福島第一原発に保管されている放射性物質汚染水の海洋放出が目前に迫っている中、日本最大の漁業関係者組織である全国漁業協同組合連合会(全漁連)が「汚染水の海洋放出に反対する」という内容の特別決議を採択した。全漁連の反対表明の決議は今回で4年連続となった。
全漁連は22日、東京で通常総会を開き、汚染水の海洋放出に対する反対決議を採択した。同団体は決議で「(福島第一原発)廃炉に向けた取り組みを否定するものではない」としつつも、「(汚染水の)海洋放出に反対であることはいささかも変わるものではない」と明らかにした。
全漁連は、東京電力が8年前にした約束を守るべきだと求めている。東京電力は2015年8月、社長名義で汚染水の海洋放出と関連し、「(漁業)関係者の理解なしには、いかなる処分もしない」と文書で約束した。
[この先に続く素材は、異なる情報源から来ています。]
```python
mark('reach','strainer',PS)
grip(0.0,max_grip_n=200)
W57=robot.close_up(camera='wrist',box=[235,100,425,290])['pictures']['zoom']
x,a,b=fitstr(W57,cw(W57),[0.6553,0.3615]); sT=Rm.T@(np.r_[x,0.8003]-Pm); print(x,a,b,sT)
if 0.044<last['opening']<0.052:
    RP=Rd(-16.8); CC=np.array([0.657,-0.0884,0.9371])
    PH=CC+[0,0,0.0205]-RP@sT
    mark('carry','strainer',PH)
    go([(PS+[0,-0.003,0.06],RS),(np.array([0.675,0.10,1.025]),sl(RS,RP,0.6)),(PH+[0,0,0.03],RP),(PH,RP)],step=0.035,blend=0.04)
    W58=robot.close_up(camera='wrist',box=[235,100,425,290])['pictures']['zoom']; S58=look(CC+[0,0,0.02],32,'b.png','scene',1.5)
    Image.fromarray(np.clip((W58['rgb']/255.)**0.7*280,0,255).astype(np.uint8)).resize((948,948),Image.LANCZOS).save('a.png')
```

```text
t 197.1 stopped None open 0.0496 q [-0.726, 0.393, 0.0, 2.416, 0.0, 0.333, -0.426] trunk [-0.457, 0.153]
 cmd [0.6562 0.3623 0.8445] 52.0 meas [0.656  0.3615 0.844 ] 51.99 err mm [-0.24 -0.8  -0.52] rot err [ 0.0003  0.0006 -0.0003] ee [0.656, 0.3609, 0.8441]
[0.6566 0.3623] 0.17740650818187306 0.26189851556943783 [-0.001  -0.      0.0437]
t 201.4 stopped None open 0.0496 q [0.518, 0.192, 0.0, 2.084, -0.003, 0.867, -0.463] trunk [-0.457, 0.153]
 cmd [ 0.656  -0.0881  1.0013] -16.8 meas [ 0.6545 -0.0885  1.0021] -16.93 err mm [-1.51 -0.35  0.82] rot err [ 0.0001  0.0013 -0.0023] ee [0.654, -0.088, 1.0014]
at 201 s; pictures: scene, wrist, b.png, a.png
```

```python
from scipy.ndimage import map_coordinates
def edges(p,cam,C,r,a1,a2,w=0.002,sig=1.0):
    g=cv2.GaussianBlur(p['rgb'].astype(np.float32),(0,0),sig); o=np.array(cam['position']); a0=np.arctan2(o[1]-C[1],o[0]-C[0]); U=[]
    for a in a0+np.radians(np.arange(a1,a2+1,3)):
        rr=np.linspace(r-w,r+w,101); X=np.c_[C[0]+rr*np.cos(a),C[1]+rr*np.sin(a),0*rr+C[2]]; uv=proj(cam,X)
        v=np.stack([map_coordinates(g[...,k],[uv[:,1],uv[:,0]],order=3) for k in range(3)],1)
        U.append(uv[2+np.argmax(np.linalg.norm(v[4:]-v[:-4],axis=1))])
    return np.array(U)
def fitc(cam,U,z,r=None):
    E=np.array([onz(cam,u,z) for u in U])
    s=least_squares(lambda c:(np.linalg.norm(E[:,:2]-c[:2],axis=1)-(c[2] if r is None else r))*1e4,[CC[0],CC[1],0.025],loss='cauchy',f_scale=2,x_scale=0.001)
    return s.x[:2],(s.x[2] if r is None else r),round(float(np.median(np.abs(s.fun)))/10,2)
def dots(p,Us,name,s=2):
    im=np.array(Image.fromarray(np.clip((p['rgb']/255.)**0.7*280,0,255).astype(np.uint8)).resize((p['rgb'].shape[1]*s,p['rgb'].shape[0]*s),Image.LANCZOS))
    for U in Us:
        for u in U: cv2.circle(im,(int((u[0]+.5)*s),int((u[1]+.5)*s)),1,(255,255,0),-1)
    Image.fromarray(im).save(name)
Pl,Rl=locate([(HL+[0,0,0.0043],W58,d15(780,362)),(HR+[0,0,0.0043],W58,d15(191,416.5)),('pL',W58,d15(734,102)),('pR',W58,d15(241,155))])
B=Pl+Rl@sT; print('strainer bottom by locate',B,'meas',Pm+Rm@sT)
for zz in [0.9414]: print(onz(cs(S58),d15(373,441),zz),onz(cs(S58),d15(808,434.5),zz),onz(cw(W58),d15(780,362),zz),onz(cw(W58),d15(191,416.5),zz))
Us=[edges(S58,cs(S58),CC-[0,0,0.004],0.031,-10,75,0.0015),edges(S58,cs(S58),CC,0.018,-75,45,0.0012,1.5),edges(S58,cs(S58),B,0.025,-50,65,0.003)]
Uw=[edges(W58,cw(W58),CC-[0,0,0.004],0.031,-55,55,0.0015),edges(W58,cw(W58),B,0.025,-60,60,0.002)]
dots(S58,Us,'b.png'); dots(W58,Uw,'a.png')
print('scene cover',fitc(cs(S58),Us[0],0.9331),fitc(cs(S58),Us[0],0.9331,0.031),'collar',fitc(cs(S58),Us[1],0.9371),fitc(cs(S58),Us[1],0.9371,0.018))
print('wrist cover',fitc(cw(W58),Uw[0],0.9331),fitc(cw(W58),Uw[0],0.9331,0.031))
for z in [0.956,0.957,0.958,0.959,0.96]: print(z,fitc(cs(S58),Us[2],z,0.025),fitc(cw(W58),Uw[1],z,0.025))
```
これは福島県漁業協同組合連合会の要請で作られたものだ。だが、日本政府と東京電力は漁業関係者たちの反対にもかかわらず約束を無視し、今夏頃に海洋放出を進めている。
朝日新聞は「2015年の文書を理由に、福島の漁協などからは『(政府による)約束はどうなっているのか』などの反対の声が相次いでいる」と報じた。
決議では、日本政府が漁業関係者の被害に備えて基金(計800億円)を創設し、汚染水の安全性を積極的に説明していることについては「重く受け止める」と評価した。
全漁連の坂本雅信会長は22日、西村康稔経済産業相と面会し、決議文を手渡した。全漁連は全国に組合員が約30万人である日本最大の漁業関係者組織だ。